Gegenwärtig sind die größten Containerschiffe rund 400 Meter lang und mehr als 60 Meter breit bei einem Tiefgang von bis zu 16,50 Metern. Sie können bis zu 23 000 Standardcontainer (TEU) transportieren. Dabei soll es aus Sicht der Hafenbetriebe auch bleiben. Die Häfen befürchten jedoch, dass Reeder und Werften eine neue Schiffsgeneration planen, mit 460 Meter langen und 68 Meter breiten Riesenschiffen und einer Kapazität von 30 000 TEU.

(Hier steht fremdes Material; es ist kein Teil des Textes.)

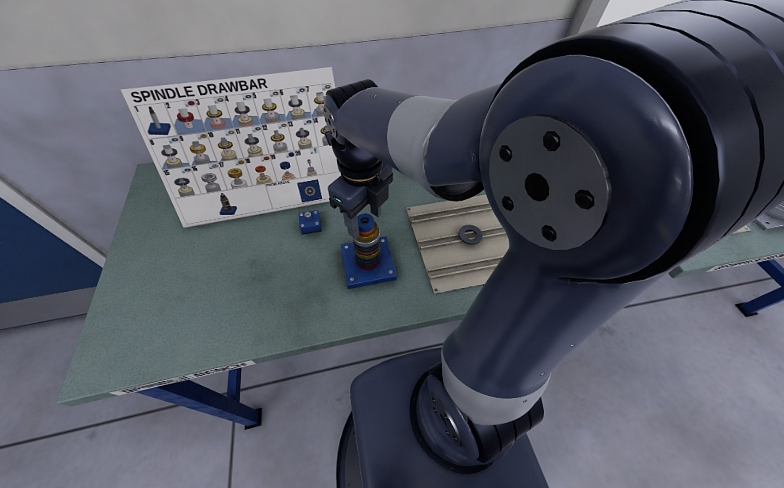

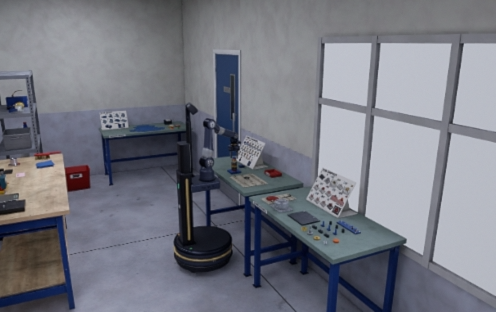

Verhindern könne das die EU über das Kartellrecht. Die großen globalen Reedereien sind in drei Allianzen organisiert, um ihre Fahrpläne zu koordinieren und ihre Kapazitäten effektiv einsetzen zu können. Dafür benötigen sie besondere Genehmigungen der wesentlichen Kartellbehörden in den USA, Europa und China. Die gegenwärtige Genehmigung der EU laufe im kommenden März aus.
Die Betreiber von rund 400 Hafenterminals in Europa stellen in diesem Zusammenhang mehrere Forderungen an die EU. Eine der wichtigsten: Es darf künftig kein Schiff mehr die europäischen Häfen anlaufen, das größer ist als die bislang fahrende Flotte. Also ein Stoppsignal für die Reedereien und Werften, das gegenwärtige Wettrüsten um immer größere Schiffe fortzusetzen.
Die europäischen Häfen wollen die Forderung an die neue Kommission unter der Führung von Ursula von der Leyen herantragen, die im November ihre Arbeit aufnimmt und ebenso an die EU-Mitgliedstaaten und das Europäische Parlament. (dpa)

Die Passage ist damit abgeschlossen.